Past performance might not necessarily be indicative of future returns, but apparently it is indicative of an expanding validation of ESG investing.
For the second year in a row, Calvert Research and Management, a $32 billion fund shop built on a foundation of sustainable investing strategies, is the overall winner in the small company category of the Refinitiv Lipper Fund Awards.
The annual awards, which are based on risk-adjusted performance over the past three-, five- and 10-year periods, sets the breakpoint between small and large companies at $99.4 billion under management.
[Gallery: View top Lipper Fund Awards winners here]
American Century Investment Management was both the overall large company winner, and the winner in the large company equity category.
The small company equity winner was Paradigm Capital Management.
While the world of investing strategies encompassing environmental, social and governance issues is quickly spreading across the general financial services landscape, it is noteworthy that a company like Calvert and a dedicated strategy like the $6.7 billion Pioneer Fund (PYODX) rise to the top as Lipper Award winners this year.
The Pioneer Fund, which is part of Amundi Pioneer, the world’s ninth-largest asset manager, was launched in 1928 and has long applied sustainable investing principles, according to portfolio manager Jeff Kripke.
“In 1940s the fund’s biggest client wanted to be socially responsible, so the portfolio excluded things like alcohol, gaming, tobacco and other sin stocks,” said Kripke, who has been part of the fund’s management team since 2015.
“We’ve expanded to not owning coal, and certain defense contractors, and the fund became a formal ESG fund in 2018,” he said. “The name of the fund didn’t change, but the ESG focus was formalized in the prospectus.”
Calvert Funds, which was acquired earlier this month by Morgan Stanley, marking its third owner in six years, is also illustrating the resilience of dedicated ESG investing strategies.
As a companywide winner, Chief Executive John Streur said, “It is hard to identify a specific area that has carried us.”
“ESG-wise, we are in a good position because the adoption of ESG by the marketplace we think is at the very, very beginning stages,” Streur said. “Even though the regulatory environment is not fully developed, and the vocabulary is still confusing for investors, the money coming in is strong. This is being led by client demand, not by a regulatory regime or new product ideas from the Wall Street machine.”
Beyond the ESG theme, which also stood out in the list of Lipper Award winners a year ago, 2021 produced a record 21 funds that swept the three-, five- and 10-year categories.
Invesco and American funds each had four funds that swept the three time-period categories.
“Such sustained excellence is at the very core of what these awards are looking to highlight in the industry,” said Robert Jenkins, global head of research at Refinitiv Lipper.
Jenkins described the $71.2 billion Vanguard International Growth Fund (VWIGX), which has swept all three time-period categories in each of the past four years as the “Meryl Streep of funds,” in a nod to the actress who has won multiple Academy Awards.
Vanguard, which won a total of 22 individual awards this year, credited its overall fixed-income award to experience and consistently low fees.
“In the fixed-income group, we’ve been managing bond funds for over 40 years,” said John Hollyer, Vanguard’s head of fixed income.
“Looking at our active and index funds, there is a breadth of reasons we’re receiving awards,” he added. “The team we have has tremendous strengths.”
American Century, which made news in 2020 for being the first asset manager to launch a semitransparent actively managed ETF, is showing that there is still plenty of firepower in the active management space.
“Active management performs well when things change,” said chief investment officer Victor Zhang.
“In 2020, despite all the volatility, the rate of change requires active decision-making,” he added. “With Covid and the onslaught of its impact, it required immediate responses. Passive investing is a byproduct of what active managers have already done. Within equities we were good in growth, value, U.S. and non-U.S, and it comes back to us having a very solid and robust team.”
And while American Century doesn’t openly promote itself as an ESG-focused company, Zhang said it is very much a part of the asset management philosophy.

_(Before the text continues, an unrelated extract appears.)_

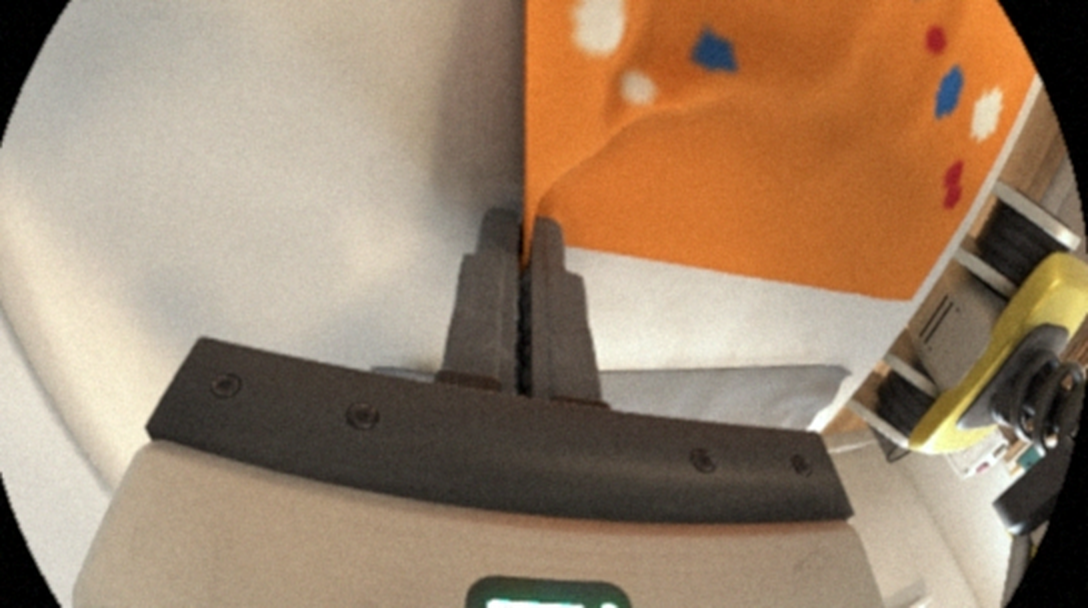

“Before people were paying serious attention to sustainable being a global economic trend, we were looking at how real industries and companies are taking advantage of these trends, and right now 80% of our assets have ESG integration,” he said. “That doesn’t mean it’s an ESG portfolio, it means we consider ESG factors in our decision-making.”
At Carillon Tower, an investment subsidiary of Raymond James, the small company fixed-income winner attributed the award to not being too aggressive in chasing performance when yields have been so low.
“The environment today is as challenging as it has been in the past 30 or 40 years, and the important thing is you communicate to clients to have proper expectations,” said Mark Egan, chief investment officer at Reams Asset Management, the lead portfolio manager of the Carillon Reams Bond Funds.
The asset manager was cautious and conservatively biased heading into the pandemic because things were expensive, Egan said.
“Low-risk portfolios gave us the ability to take advantage of pandemic-related panic. We were positioned perfectly heading into the pandemic because we were positioned for a volatility storm,” he said.